Contudo, destacou o relator, o Supremo Tribunal Federal, no julgamento do RE 606003, em 2020, concluiu que não existe relação de trabalho na hipótese de disputa entre representante comercial pessoa física e representado.
Na ocasião, o STF definiu que, mesmo após a entrada em vigor da EC nº 45/2004, prevalece a competência da Justiça Comum, nos termos da Lei nº 4.886/1965, uma vez que estaria configurada a relação comercial de natureza civil entre as partes.
A Lei nº 4.886/1965, que regula as atividades dos representantes comerciais autônomos, estabelece, no seu artigo 39, a competência da Justiça Comum para julgar as controvérsias entre representante e representado.
O ministro Balazeiro votou no sentido de reconhecer a incompetência da Justiça do Trabalho para julgar o caso, anular as condenações da empresa e determinar o envio do processo para a Justiça Comum do Estado de Rondônia.
O recurso ficou assim ementado:
I. AGRAVO. AGRAVO DE INSTRUMENTO EM RECURSO DE REVISTA. LEIS 13.015/2014 E 13.467/2017 . COMPETÊNCIA. REPRESENTANTE COMERCIAL. JUSTIÇA COMUM. TEMA 550 DA TABELA DE REPERCUSSÃO GERAL DO STF. TRANSCENDÊNCIA POLÍTICA RECONHECIDA. Diante da possibilidade de ofensa ao art. 114, I e IX, da Constituição Federal, o agravo deve ser provido a fim de se analise o agravo de instrumento.
Agravo provido.
II) AGRAVO DE INSTRUMENTO EM RECURSO DE REVISTA – REGÊNCIA PELAS LEIS NS. 13.015/2014 E 13.467/2017. COMPETÊNCIA. REPRESENTANTE COMERCIAL. JUSTIÇA COMUM. TEMA 550 DA TABELA DE REPERCUSSÃO GERAL DO STF. TRANSCENDÊNCIA POLÍTICA RECONHECIDA. Tendo em vista a possibilidade de violação do art. 114, I e IX, da Constituição Federal, cumpre dar provimento ao agravo de instrumento para determinar o processamento do recurso de revista.

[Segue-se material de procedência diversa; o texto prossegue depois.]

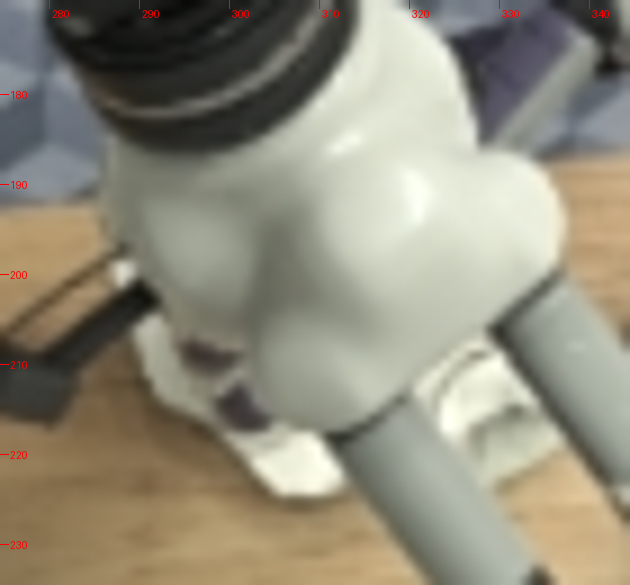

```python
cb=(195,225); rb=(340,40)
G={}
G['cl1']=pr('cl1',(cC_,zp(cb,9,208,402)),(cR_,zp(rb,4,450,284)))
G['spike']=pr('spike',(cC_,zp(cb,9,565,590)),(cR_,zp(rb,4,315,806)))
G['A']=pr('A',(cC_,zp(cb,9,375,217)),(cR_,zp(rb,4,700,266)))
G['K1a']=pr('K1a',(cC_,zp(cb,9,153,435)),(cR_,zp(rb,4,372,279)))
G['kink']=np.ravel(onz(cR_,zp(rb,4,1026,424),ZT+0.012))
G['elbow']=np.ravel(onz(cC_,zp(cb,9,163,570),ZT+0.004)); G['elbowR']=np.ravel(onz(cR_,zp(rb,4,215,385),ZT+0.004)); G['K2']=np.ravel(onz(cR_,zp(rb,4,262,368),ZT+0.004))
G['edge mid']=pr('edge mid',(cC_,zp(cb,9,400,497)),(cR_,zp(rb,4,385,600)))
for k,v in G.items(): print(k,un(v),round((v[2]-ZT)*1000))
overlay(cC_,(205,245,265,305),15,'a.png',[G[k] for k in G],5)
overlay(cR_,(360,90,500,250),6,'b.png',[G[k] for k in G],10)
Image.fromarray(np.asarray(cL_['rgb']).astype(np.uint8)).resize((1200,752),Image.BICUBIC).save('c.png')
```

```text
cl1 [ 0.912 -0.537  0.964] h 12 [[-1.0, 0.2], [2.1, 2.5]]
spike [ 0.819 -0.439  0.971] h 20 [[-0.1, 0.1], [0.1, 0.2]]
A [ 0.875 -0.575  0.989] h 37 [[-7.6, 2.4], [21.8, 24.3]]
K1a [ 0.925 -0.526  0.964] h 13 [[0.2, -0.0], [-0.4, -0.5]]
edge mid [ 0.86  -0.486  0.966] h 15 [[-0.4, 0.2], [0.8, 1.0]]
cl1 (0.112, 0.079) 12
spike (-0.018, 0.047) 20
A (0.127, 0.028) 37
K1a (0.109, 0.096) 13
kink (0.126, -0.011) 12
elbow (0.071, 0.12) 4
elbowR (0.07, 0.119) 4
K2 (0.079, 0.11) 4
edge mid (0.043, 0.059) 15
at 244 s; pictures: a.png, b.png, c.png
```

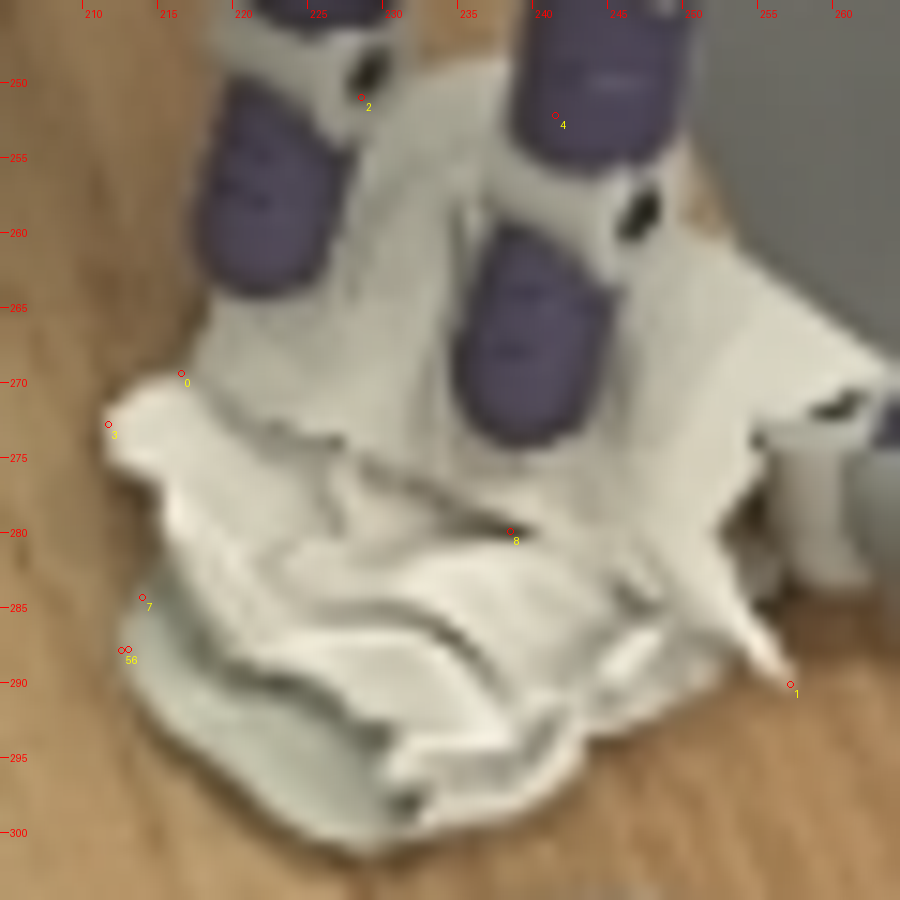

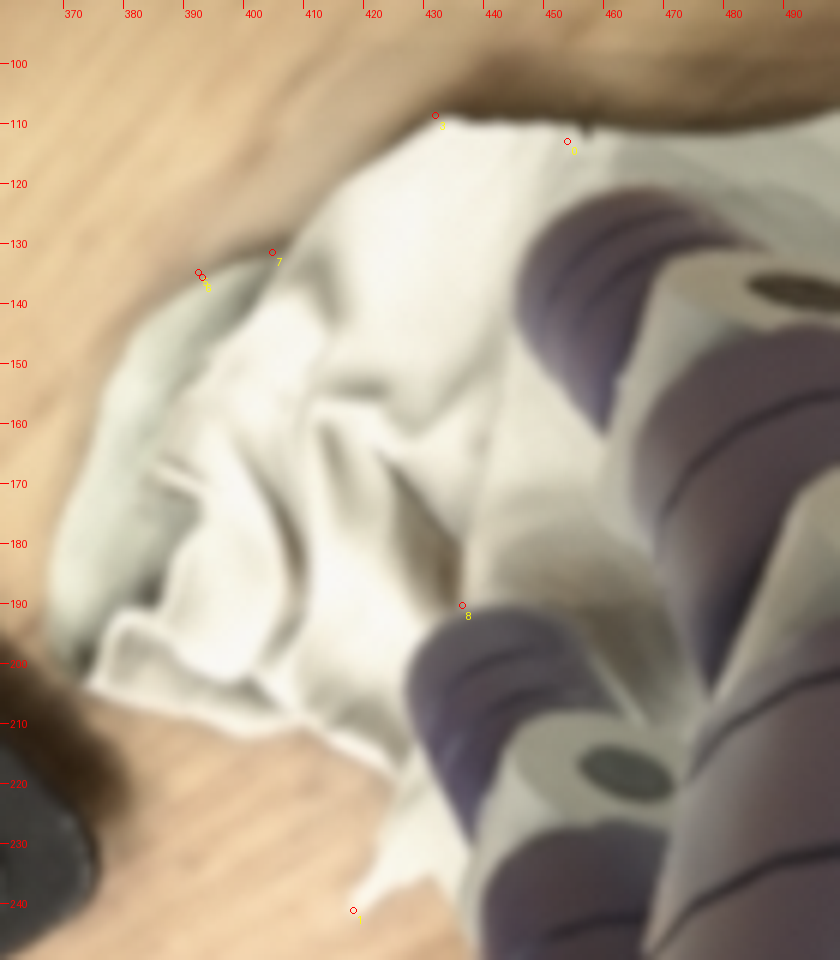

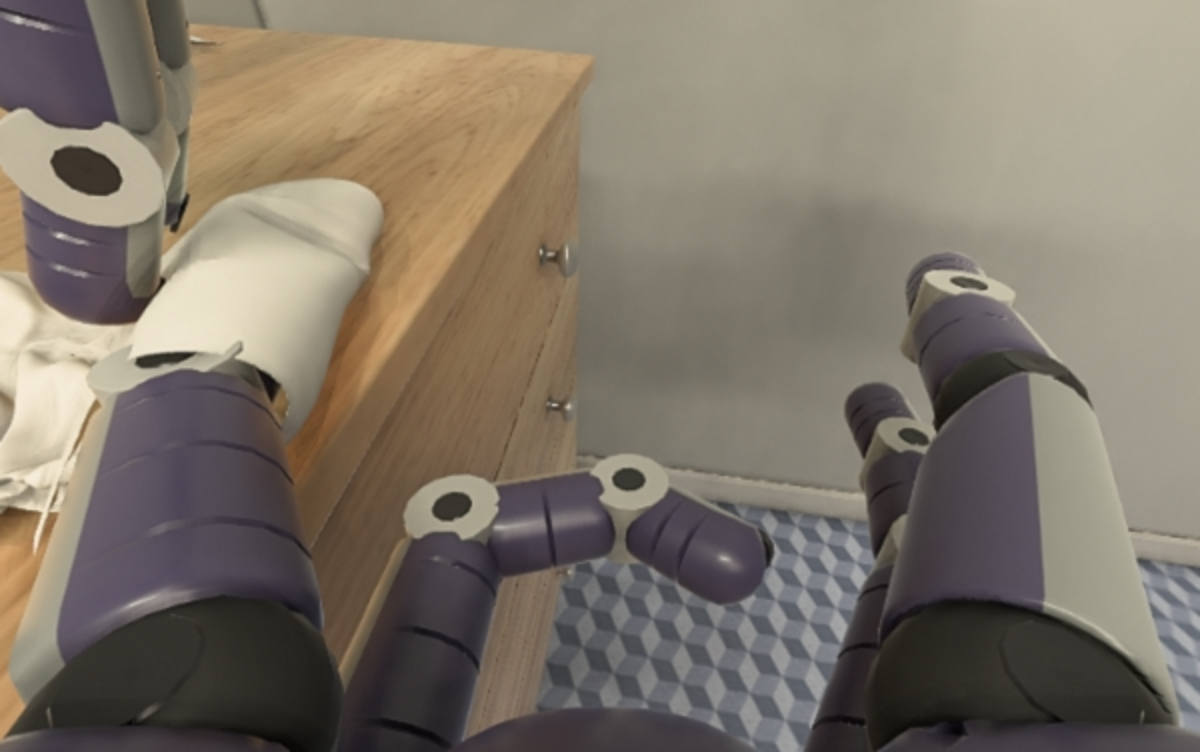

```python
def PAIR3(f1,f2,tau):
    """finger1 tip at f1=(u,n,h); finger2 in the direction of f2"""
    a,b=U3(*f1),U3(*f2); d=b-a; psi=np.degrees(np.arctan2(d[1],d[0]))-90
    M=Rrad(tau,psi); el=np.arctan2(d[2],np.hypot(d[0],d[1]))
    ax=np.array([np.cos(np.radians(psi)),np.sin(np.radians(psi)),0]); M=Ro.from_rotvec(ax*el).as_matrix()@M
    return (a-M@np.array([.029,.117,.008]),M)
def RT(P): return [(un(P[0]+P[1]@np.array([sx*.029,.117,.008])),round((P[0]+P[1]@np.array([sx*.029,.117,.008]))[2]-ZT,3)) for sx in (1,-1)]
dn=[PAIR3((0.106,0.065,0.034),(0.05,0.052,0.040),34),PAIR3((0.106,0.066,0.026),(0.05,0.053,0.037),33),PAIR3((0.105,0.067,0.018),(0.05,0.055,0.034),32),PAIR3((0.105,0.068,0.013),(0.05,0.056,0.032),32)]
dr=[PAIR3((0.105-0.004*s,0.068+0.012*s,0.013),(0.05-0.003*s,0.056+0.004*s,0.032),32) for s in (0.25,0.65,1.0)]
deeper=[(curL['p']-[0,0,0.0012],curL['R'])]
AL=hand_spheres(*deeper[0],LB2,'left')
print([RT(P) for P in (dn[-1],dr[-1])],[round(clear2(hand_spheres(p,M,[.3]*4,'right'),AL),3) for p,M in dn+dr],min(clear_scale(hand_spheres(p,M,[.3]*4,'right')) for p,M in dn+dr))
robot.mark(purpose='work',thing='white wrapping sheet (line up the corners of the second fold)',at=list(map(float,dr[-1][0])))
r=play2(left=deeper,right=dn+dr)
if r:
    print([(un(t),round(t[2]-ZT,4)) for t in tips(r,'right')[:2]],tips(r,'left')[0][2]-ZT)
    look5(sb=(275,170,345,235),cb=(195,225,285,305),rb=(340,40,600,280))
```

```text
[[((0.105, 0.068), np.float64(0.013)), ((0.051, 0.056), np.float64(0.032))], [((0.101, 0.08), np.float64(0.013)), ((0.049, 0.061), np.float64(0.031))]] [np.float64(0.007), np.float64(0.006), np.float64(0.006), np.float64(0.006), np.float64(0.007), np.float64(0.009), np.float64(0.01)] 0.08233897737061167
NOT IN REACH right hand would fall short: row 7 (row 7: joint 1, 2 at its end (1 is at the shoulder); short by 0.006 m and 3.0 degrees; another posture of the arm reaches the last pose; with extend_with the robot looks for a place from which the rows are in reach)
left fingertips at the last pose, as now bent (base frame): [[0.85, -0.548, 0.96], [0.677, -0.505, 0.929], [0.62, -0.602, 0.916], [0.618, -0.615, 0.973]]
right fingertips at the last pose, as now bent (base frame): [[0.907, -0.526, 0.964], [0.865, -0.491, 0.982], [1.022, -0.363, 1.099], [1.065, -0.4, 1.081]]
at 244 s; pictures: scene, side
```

Agravo de instrumento conhecido e provido .
III) RECURSO DE REVISTA – REGÊNCIA PELAS LEIS NS. 13.015/2014 E 13.467/2017. COMPETÊNCIA. REPRESENTANTE COMERCIAL. JUSTIÇA COMUM. TEMA 550 DA TABELA DE REPERCUSSÃO GERAL DO STF . TRANSCENDÊNCIA POLÍTICA RECONHECIDA. O Supremo Tribunal Federal, ao apreciar o Tema 550 da Tabela de Repercussão Geral, firmou o entendimento de que mesmo na hipótese de representante comercial pessoa física não haveria relação de trabalho e que , por essa razão , a competência para dirimir os litígios que envolvam esse tipo de relação seria da Justiça Comum, e não desta Justiça Especializada. Nesse sentido fixou a seguinte tese no mencionado tema: ” Preenchidos os requisitos dispostos na Lei 4.886/65, compete à Justiça Comum o julgamento de processos envolvendo relação jurídica entre representante e representada comerciais, uma vez que não há relação de trabalho entre as partes “. Constatado ser incontroverso nos autos que a relação existente entre o reclamante e a reclamada é de representação comercial, bem como que o pedido e a causa de pedir estão vinculados a essa relação, fica evidenciada a incompetência da Justiça do Trabalho , em razão do entendimento firmado pelo STF no julgamento do RE 606003 (Tema 550 da Tabela de Repercussão Geral). Recurso de revista conhecido e provido
Por unanimidade, a Terceira Turma acompanhou o voto do relator.